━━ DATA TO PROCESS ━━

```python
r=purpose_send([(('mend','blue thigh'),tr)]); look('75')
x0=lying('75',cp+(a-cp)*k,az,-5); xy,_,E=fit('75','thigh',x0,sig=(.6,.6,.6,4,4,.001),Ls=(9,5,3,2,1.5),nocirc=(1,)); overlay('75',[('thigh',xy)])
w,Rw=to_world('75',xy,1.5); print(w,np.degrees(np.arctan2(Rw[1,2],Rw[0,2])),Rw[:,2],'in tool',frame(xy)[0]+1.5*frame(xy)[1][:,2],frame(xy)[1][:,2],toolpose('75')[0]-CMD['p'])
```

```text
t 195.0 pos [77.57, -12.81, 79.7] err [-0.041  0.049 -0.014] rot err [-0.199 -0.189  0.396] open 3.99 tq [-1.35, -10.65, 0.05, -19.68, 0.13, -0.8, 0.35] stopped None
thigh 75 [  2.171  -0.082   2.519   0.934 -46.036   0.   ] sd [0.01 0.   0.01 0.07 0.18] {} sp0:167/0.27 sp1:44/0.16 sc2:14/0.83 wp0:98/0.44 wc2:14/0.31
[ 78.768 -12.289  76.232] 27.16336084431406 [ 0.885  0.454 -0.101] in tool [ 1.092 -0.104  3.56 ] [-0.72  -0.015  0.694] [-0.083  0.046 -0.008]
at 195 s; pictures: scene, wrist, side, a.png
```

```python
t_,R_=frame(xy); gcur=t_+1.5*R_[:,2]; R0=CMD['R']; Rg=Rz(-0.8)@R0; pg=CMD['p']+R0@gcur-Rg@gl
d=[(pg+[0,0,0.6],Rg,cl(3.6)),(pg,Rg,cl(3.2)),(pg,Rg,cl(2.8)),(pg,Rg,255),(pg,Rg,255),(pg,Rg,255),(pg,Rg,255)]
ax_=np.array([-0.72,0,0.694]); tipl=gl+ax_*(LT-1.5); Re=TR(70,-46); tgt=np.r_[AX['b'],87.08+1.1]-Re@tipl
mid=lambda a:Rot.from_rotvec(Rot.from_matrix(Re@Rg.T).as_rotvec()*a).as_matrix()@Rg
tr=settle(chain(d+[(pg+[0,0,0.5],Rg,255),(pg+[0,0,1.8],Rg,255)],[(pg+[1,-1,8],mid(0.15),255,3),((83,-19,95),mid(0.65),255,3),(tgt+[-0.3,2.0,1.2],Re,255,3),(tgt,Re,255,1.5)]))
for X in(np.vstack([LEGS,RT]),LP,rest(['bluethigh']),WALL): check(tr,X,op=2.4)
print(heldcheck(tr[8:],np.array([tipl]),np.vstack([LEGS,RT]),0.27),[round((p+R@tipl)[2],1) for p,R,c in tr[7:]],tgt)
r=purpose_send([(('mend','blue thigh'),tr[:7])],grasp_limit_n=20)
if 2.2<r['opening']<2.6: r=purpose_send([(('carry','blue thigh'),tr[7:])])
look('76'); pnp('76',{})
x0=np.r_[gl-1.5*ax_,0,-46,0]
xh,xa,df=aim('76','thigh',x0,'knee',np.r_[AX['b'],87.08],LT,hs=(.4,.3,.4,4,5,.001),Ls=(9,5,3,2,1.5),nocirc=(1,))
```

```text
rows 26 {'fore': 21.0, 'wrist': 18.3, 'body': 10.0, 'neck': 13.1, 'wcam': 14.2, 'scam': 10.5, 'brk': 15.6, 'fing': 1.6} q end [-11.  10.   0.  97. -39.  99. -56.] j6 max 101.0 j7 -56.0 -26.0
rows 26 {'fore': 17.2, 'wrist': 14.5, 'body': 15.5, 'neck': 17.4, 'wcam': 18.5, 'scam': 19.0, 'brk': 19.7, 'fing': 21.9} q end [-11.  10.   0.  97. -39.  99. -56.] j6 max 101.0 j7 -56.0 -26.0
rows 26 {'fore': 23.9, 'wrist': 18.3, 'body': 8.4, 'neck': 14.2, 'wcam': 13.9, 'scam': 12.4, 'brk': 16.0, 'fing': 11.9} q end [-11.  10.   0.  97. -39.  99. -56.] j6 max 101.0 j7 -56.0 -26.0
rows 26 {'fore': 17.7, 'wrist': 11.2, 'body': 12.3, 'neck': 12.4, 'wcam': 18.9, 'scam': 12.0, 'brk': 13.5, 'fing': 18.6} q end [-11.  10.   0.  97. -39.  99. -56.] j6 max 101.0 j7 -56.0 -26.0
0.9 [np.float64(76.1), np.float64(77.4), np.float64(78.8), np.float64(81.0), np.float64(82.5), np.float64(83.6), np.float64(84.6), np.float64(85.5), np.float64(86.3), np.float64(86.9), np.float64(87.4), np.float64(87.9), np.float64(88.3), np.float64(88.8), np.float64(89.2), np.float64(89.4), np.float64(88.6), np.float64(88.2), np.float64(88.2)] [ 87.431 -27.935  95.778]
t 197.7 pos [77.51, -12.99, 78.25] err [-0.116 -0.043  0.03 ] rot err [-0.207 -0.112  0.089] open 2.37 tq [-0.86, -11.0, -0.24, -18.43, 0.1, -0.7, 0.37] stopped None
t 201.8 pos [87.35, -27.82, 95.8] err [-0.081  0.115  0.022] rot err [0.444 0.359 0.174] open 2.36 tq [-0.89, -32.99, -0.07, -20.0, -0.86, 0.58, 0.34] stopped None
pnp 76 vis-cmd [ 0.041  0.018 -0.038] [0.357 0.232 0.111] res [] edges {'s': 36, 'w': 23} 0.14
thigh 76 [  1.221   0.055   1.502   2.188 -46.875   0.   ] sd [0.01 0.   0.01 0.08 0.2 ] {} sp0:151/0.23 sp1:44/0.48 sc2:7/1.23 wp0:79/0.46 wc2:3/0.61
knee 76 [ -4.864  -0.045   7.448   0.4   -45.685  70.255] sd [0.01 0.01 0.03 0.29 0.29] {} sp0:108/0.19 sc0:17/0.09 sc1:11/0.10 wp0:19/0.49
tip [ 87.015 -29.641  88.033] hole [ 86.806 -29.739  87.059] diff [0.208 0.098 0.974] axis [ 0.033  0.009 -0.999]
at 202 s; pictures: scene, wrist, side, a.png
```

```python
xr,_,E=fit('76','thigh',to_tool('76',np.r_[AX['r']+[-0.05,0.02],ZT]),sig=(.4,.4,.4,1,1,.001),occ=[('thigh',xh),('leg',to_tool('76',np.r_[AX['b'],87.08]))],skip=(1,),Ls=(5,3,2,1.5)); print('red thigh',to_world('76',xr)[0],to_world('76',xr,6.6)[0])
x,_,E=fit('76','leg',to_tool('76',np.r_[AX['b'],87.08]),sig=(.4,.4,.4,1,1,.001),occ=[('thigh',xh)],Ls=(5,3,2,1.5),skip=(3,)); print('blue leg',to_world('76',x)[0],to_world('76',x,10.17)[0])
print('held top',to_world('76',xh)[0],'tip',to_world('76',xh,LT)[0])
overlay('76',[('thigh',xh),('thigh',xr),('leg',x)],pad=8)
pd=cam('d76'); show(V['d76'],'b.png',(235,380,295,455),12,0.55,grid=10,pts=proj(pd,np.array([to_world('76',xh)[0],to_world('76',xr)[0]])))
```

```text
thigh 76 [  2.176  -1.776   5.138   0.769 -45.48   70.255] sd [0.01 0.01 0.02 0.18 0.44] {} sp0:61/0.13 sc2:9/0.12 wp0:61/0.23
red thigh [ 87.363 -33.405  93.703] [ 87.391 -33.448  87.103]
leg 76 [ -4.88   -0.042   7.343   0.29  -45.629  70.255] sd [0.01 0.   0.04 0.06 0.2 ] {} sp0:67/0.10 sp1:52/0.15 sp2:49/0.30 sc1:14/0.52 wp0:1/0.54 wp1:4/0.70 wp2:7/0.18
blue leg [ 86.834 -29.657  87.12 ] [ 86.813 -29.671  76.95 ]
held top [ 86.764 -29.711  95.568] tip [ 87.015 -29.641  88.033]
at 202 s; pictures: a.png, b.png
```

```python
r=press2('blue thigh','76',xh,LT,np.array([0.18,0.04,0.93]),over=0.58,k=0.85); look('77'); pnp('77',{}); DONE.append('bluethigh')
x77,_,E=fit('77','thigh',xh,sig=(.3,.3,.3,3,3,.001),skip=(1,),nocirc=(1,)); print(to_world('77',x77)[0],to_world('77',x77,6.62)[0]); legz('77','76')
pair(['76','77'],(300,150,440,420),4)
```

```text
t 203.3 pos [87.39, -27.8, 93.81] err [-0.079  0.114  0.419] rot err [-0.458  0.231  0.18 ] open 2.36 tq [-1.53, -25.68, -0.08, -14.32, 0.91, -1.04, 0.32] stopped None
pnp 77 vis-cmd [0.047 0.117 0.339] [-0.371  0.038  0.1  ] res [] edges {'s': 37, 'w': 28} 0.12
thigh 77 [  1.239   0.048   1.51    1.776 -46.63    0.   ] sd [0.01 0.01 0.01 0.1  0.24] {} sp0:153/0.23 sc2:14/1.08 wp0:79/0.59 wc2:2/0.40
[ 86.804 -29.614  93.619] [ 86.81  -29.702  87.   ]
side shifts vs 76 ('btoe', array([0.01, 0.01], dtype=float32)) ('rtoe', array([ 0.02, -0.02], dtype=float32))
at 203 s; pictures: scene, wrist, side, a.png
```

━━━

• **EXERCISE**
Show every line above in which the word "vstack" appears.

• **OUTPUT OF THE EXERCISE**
for X in(np.vstack([LEGS,RT]),LP,rest(['bluethigh']),WALL): check(tr,X,op=2.4)
print(heldcheck(tr[8:],np.array([tipl]),np.vstack([LEGS,RT]),0.27),[round((p+R@tipl)[2],1) for p,R,c in tr[7:]],tgt)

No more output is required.